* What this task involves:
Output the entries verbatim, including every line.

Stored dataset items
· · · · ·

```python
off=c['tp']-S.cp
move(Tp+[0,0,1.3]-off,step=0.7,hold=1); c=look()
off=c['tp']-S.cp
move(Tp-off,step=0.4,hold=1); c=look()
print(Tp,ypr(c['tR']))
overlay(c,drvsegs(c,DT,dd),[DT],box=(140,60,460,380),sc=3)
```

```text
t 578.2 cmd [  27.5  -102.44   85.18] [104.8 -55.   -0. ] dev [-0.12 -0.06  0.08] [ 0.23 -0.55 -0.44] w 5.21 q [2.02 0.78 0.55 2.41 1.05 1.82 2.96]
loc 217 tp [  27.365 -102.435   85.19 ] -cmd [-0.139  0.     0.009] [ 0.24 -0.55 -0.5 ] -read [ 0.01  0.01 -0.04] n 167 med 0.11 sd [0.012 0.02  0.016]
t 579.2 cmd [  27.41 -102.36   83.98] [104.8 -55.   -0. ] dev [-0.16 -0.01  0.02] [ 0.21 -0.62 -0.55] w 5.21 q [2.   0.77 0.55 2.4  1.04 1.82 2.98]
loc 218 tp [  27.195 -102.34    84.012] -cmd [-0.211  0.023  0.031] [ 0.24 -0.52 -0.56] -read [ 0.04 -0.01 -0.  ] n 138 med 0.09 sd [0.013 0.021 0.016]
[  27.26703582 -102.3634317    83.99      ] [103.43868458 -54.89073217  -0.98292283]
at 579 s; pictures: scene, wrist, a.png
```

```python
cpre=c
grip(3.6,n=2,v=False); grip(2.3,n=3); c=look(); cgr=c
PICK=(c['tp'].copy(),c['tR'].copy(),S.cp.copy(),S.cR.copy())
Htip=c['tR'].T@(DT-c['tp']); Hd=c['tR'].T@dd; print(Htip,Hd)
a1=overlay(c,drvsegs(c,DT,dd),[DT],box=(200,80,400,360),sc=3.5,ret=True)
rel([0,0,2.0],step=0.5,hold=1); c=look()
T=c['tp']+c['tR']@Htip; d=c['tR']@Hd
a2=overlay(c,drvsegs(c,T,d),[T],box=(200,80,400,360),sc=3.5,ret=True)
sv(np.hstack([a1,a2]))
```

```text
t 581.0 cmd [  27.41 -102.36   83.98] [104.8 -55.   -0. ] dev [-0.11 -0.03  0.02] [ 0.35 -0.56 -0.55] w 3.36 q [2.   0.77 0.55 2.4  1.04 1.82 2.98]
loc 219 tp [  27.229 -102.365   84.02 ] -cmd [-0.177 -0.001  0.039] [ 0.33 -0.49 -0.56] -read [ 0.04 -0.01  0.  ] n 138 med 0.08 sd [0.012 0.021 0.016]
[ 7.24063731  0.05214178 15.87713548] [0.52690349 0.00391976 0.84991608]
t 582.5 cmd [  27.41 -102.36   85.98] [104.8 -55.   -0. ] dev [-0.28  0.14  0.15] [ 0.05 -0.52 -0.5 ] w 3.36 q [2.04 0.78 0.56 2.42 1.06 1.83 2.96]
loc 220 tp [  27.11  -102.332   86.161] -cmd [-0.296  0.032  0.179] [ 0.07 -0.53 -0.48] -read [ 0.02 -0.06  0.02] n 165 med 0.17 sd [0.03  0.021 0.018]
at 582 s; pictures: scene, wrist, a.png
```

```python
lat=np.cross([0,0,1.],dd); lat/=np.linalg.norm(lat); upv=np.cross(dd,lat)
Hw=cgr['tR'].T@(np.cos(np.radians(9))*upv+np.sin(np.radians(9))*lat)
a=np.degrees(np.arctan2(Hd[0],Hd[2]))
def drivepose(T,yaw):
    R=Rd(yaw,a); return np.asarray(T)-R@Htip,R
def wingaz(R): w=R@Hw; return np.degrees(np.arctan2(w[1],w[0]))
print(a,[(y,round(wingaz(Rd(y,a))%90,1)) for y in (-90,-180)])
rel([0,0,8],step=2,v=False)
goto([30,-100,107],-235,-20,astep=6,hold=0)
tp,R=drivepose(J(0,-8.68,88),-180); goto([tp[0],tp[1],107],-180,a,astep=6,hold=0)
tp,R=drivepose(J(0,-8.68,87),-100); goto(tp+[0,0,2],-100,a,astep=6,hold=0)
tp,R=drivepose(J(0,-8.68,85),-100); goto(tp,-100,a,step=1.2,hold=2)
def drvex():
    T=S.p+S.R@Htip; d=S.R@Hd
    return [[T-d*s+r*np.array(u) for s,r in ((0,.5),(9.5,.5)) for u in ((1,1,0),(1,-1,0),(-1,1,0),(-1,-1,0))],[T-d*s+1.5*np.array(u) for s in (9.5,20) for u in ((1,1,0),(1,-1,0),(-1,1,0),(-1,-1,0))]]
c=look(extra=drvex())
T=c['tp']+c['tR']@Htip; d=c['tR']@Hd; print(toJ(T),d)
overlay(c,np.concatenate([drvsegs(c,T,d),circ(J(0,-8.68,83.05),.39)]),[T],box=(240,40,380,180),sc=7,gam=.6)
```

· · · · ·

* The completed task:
```python
off=c['tp']-S.cp
move(Tp+[0,0,1.3]-off,step=0.7,hold=1); c=look()
off=c['tp']-S.cp
move(Tp-off,step=0.4,hold=1); c=look()
print(Tp,ypr(c['tR']))
overlay(c,drvsegs(c,DT,dd),[DT],box=(140,60,460,380),sc=3)
```

```text
t 578.2 cmd [  27.5  -102.44   85.18] [104.8 -55.   -0. ] dev [-0.12 -0.06  0.08] [ 0.23 -0.55 -0.44] w 5.21 q [2.02 0.78 0.55 2.41 1.05 1.82 2.96]
loc 217 tp [  27.365 -102.435   85.19 ] -cmd [-0.139  0.     0.009] [ 0.24 -0.55 -0.5 ] -read [ 0.01  0.01 -0.04] n 167 med 0.11 sd [0.012 0.02  0.016]
t 579.2 cmd [  27.41 -102.36   83.98] [104.8 -55.   -0. ] dev [-0.16 -0.01  0.02] [ 0.21 -0.62 -0.55] w 5.21 q [2.   0.77 0.55 2.4  1.04 1.82 2.98]
loc 218 tp [  27.195 -102.34    84.012] -cmd [-0.211  0.023  0.031] [ 0.24 -0.52 -0.56] -read [ 0.04 -0.01 -0.  ] n 138 med 0.09 sd [0.013 0.021 0.016]
[  27.26703582 -102.3634317    83.99      ] [103.43868458 -54.89073217  -0.98292283]
at 579 s; pictures: scene, wrist, a.png
```

```python
cpre=c
grip(3.6,n=2,v=False); grip(2.3,n=3); c=look(); cgr=c
PICK=(c['tp'].copy(),c['tR'].copy(),S.cp.copy(),S.cR.copy())
Htip=c['tR'].T@(DT-c['tp']); Hd=c['tR'].T@dd; print(Htip,Hd)
a1=overlay(c,drvsegs(c,DT,dd),[DT],box=(200,80,400,360),sc=3.5,ret=True)
rel([0,0,2.0],step=0.5,hold=1); c=look()
T=c['tp']+c['tR']@Htip; d=c['tR']@Hd
a2=overlay(c,drvsegs(c,T,d),[T],box=(200,80,400,360),sc=3.5,ret=True)
sv(np.hstack([a1,a2]))
```

```text
t 581.0 cmd [  27.41 -102.36   83.98] [104.8 -55.   -0. ] dev [-0.11 -0.03  0.02] [ 0.35 -0.56 -0.55] w 3.36 q [2.   0.77 0.55 2.4  1.04 1.82 2.98]
loc 219 tp [  27.229 -102.365   84.02 ] -cmd [-0.177 -0.001  0.039] [ 0.33 -0.49 -0.56] -read [ 0.04 -0.01  0.  ] n 138 med 0.08 sd [0.012 0.021 0.016]
[ 7.24063731  0.05214178 15.87713548] [0.52690349 0.00391976 0.84991608]
t 582.5 cmd [  27.41 -102.36   85.98] [104.8 -55.   -0. ] dev [-0.28  0.14  0.15] [ 0.05 -0.52 -0.5 ] w 3.36 q [2.04 0.78 0.56 2.42 1.06 1.83 2.96]
loc 220 tp [  27.11  -102.332   86.161] -cmd [-0.296  0.032  0.179] [ 0.07 -0.53 -0.48] -read [ 0.02 -0.06  0.02] n 165 med 0.17 sd [0.03  0.021 0.018]
at 582 s; pictures: scene, wrist, a.png
```

```python
lat=np.cross([0,0,1.],dd); lat/=np.linalg.norm(lat); upv=np.cross(dd,lat)
Hw=cgr['tR'].T@(np.cos(np.radians(9))*upv+np.sin(np.radians(9))*lat)
a=np.degrees(np.arctan2(Hd[0],Hd[2]))
def drivepose(T,yaw):
    R=Rd(yaw,a); return np.asarray(T)-R@Htip,R
def wingaz(R): w=R@Hw; return np.degrees(np.arctan2(w[1],w[0]))
print(a,[(y,round(wingaz(Rd(y,a))%90,1)) for y in (-90,-180)])
rel([0,0,8],step=2,v=False)
goto([30,-100,107],-235,-20,astep=6,hold=0)
tp,R=drivepose(J(0,-8.68,88),-180); goto([tp[0],tp[1],107],-180,a,astep=6,hold=0)
tp,R=drivepose(J(0,-8.68,87),-100); goto(tp+[0,0,2],-100,a,astep=6,hold=0)
tp,R=drivepose(J(0,-8.68,85),-100); goto(tp,-100,a,step=1.2,hold=2)
def drvex():
    T=S.p+S.R@Htip; d=S.R@Hd
    return [[T-d*s+r*np.array(u) for s,r in ((0,.5),(9.5,.5)) for u in ((1,1,0),(1,-1,0),(-1,1,0),(-1,-1,0))],[T-d*s+1.5*np.array(u) for s in (9.5,20) for u in ((1,1,0),(1,-1,0),(-1,1,0),(-1,-1,0))]]
c=look(extra=drvex())
T=c['tp']+c['tR']@Htip; d=c['tR']@Hd; print(toJ(T),d)
overlay(c,np.concatenate([drvsegs(c,T,d),circ(J(0,-8.68,83.05),.39)]),[T],box=(240,40,380,180),sc=7,gam=.6)
```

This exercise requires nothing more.